Collaborating Institutions
A second expedition to Scott Reef in the Timor Sea took place in the spring led by Professors Greg Ivey and Ryan Lowe from the University of Western Australia (UWA), and co-led by Andrew Heyward from the Australian Institute of Marine Science (AIMS). The goal of this project was to characterize the biophysical dynamics in one of the world’s most energetic tidal regions, where tide ranges reach 11 m, and huge volumes of water flush on and off the continental shelf. These tides generate powerful currents and mixing processes that support nutrient delivery to coral reefs in a place that would otherwise be an oceanic desert.

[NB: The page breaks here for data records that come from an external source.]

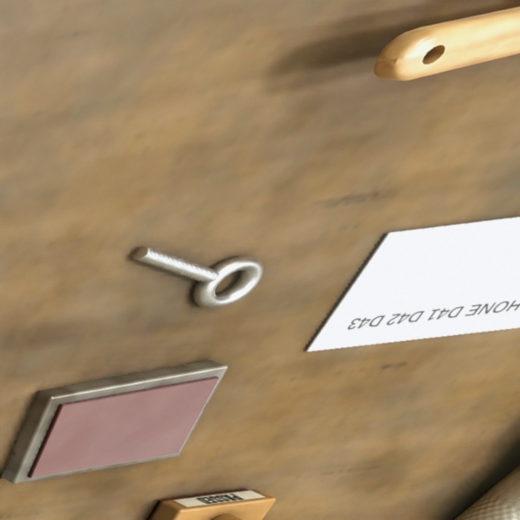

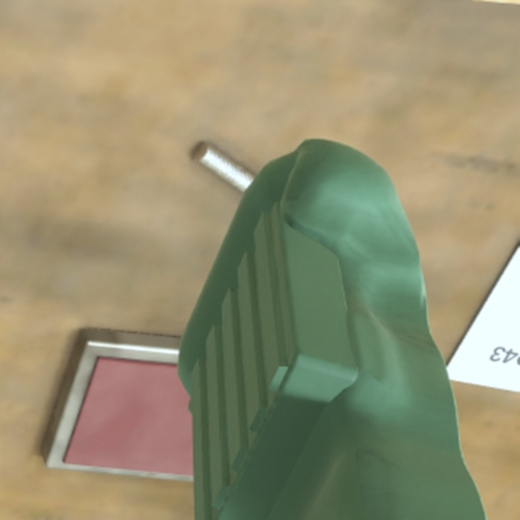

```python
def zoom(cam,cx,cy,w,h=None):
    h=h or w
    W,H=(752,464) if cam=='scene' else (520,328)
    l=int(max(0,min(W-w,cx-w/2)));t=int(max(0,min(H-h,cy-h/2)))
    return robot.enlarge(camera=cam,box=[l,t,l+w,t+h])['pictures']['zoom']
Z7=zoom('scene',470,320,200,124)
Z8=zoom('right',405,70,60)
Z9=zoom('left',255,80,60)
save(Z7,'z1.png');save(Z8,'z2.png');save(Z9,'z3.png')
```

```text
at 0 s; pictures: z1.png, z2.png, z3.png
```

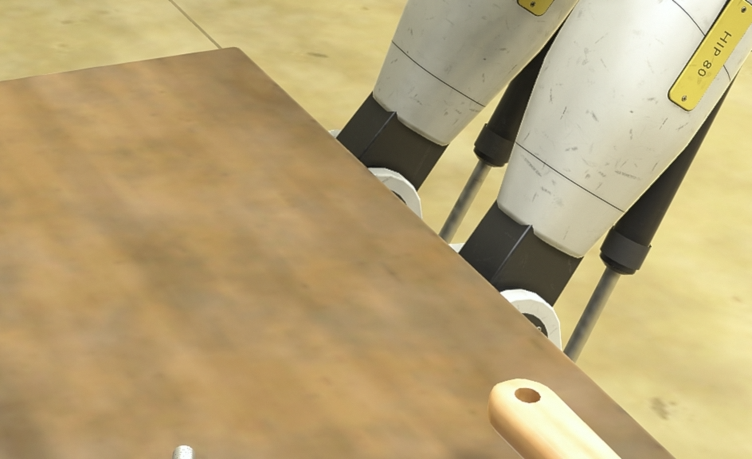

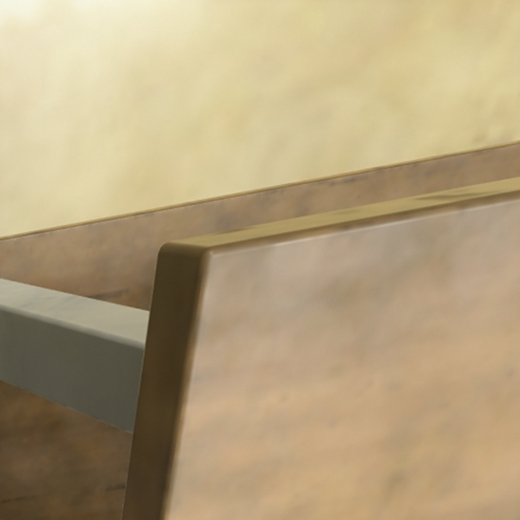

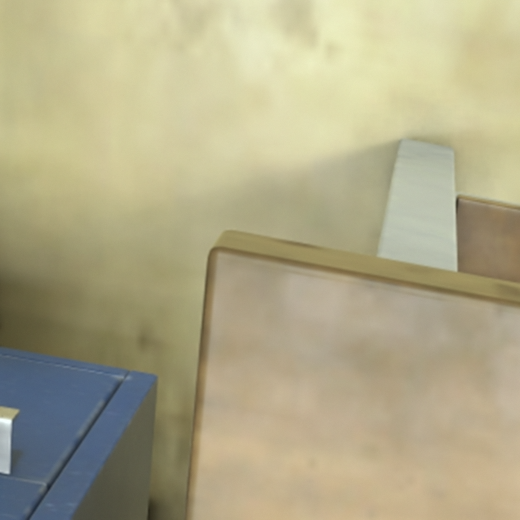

In the deep central channel of Scott Reef, the team recorded currents in excess of 1.5 m/second at more than 200 m depth. The structures around the remote region are known to support extraordinary biological communities, but the linkage between the physical oceanographic processes and the biodiversity of these emergent and submerged reefs has remained unexplained.
To better understand the biological and physical connections between the surrounding ocean, lagoon, and reef systems, the science party installed moorings at 27 separate sites, ranging in depth from 1 to 400 m of water. The moorings held sensors allowing them to be equally spread between the surface and the seafloor, enabling the science team to observe ocean currents and temperatures at various depths. The sensors measured average currents, the intensity of turbulent mixing, temperature, salinity, and a range of biological and chemical parameters. The resulting data reveal very different hydrodynamics in the Northern Scott Reef lagoon compared to the adjacent South lagoon. Of the nearly 50 instruments on these moorings, the team had almost 100% data return, a very rare occurrence.
On Falkor, scientists deployed the TurboMAP turbulence probe and Schmidt Ocean Institute’s 300 m remotely operated vehicle. All 64 of the ROV dives totaling 77 hours were broadcast live to over 2,600 viewers. Scott Reef appears to be a healthy reef system and the team was pleased to see that the coral habitats are highly significant in their spatial extent. This is especially true for the deep coral assemblages that the team observed in the central lagoon. Deep-water coral communities have been documented in other regions around the world. However, it is likely this single mesophotic reef lagoon system accounts for a large portion of this coral habitat type throughout the entire Australian Northwest Marine Bioregion.
Historically, the shallow areas of Scott Reef have periodically been disturbed by coral bleaching events and storms, but the impact of these changes on the deeper lagoon is likely to have been much less. Identifying which coral species occur in the deeper lagoon is important for providing a measure of biodiversity and understand the potential for the deeper area to provide a reservoir of species.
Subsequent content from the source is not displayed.